Inspiratory muscle weakness is a known consequence of prolonged mechanical ventilation, and there is emerging evidence that specific inspiratory muscle training (IMT) can ameliorate this weakness. Australian researchers recommend a multidisciplinary approach to IMT for patients in the intensive care unit (ICU).
"Effective IMT requires a multidisciplinary approach to maximise feasibility, with doctors, nurses, and therapists working closely to optimise conditions for successful IMT," the research team says. "This multidisciplinary approach to implement IMT in ICU patients should assist clinicians in translating best-available evidence into practice, with the potential to enhance patient recovery."
An article published in the journal Australian Critical Care explains this detailed methodology which has been shown to be safe in selected ventilator-dependent patients and is the only approach which has been shown to increase quality of life in ICU patients.
"This is the first practical guide for clinicians which specifically focuses on IMT in ICU patients," the authors write. "This guide is informed by evidence which has emerged over the past 15 years, including randomised trials of IMT in both ventilator-dependent and independently breathing ICU patients." The importance of multidisciplinary collaboration in the success of this approach cannot be emphasised enough, the authors note.
Inspiratory muscle training is a targeted strengthening of the inspiratory muscles through the application of resistance during inspiration. Despite emerging evidence of its benefits, the authors explain, IMT is not yet standard practice in many ICUs, possibly because of the wide variety of methods reported and a lack of published practical guidelines.

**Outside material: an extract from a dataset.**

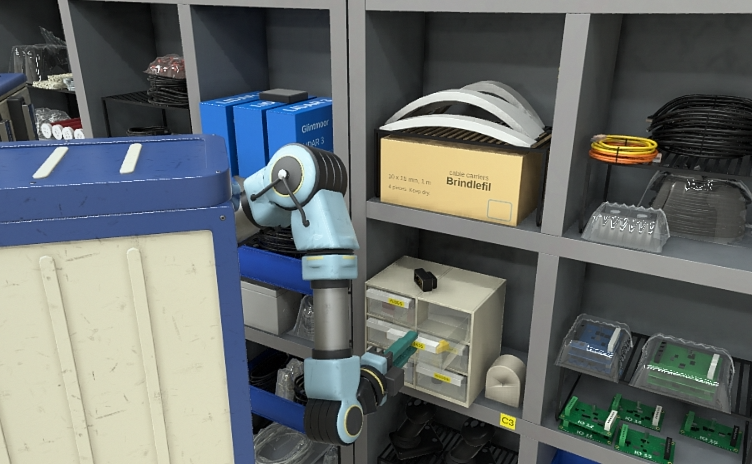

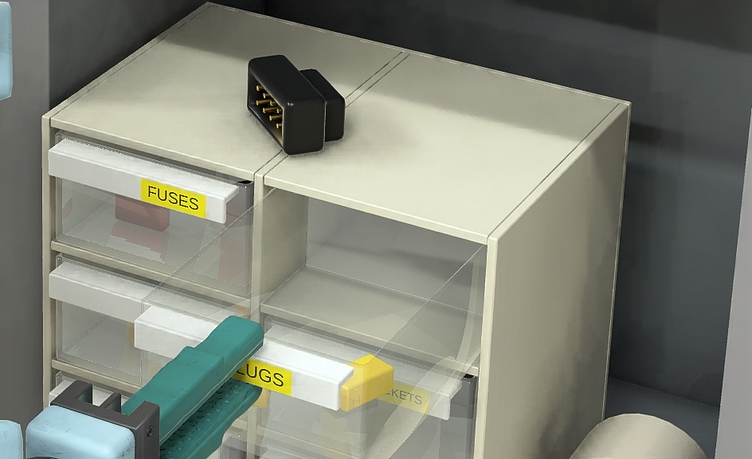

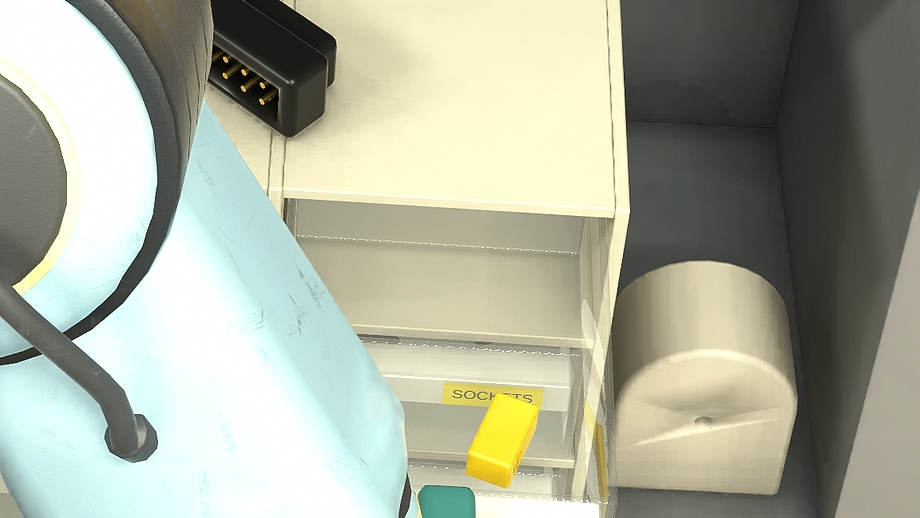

"As patients need to actively participate in IMT, alertness and cooperation are essential," the authors point out. "Patients need to be awake enough to comprehend the purpose of the intermittent loading so that they perceive it as a temporary training stimulus, as opposed to a sign of deterioration or a source of distress. Thus, minimisation of sedation is a crucial component of the multidisciplinary approach to IMT in ICU, and based on our experience, alertness should be titrated to a Riker Sedation Agitation Score of 4 (or equivalent)."

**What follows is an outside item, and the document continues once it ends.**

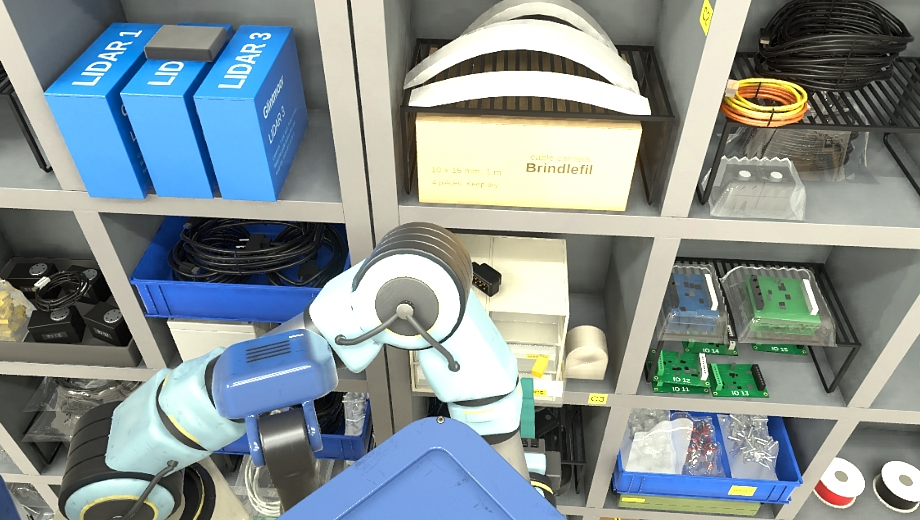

According to the authors, patients who have experienced invasive mechanical ventilation for at least seven days can commence IMT in either the ventilator-dependent phase or when weaned from mechanical ventilation. Intensity should be prescribed based on maximum inspiratory pressure, which is measurable through the tracheostomy or endotracheal tube via the ventilator or a respiratory pressure meter.

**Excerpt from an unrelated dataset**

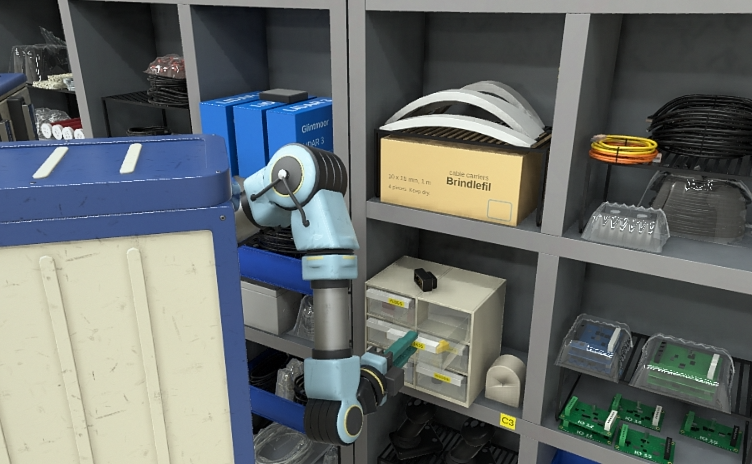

Using a removable threshold device, the authors recommend high-intensity training (5 sets of 6 breaths at a minimum of 50 percent of maximum inspiratory pressure) performed once per day, supervised by the physiotherapist, with intensity increased daily such that patients can only just complete the 6th breath in each set.
“Using this high-intensity approach,” the authors say, “IMT is likely to improve not only inspiratory muscle strength but also quality of life in patients recently weaned from mechanical ventilation of seven days' duration or longer.”
There are several conditions where IMT would not be appropriate for ICU patients, for example, in those who are acutely deteriorating, experiencing severe pain or dyspnoea, or who have shifted to a palliative treatment approach, the authors add.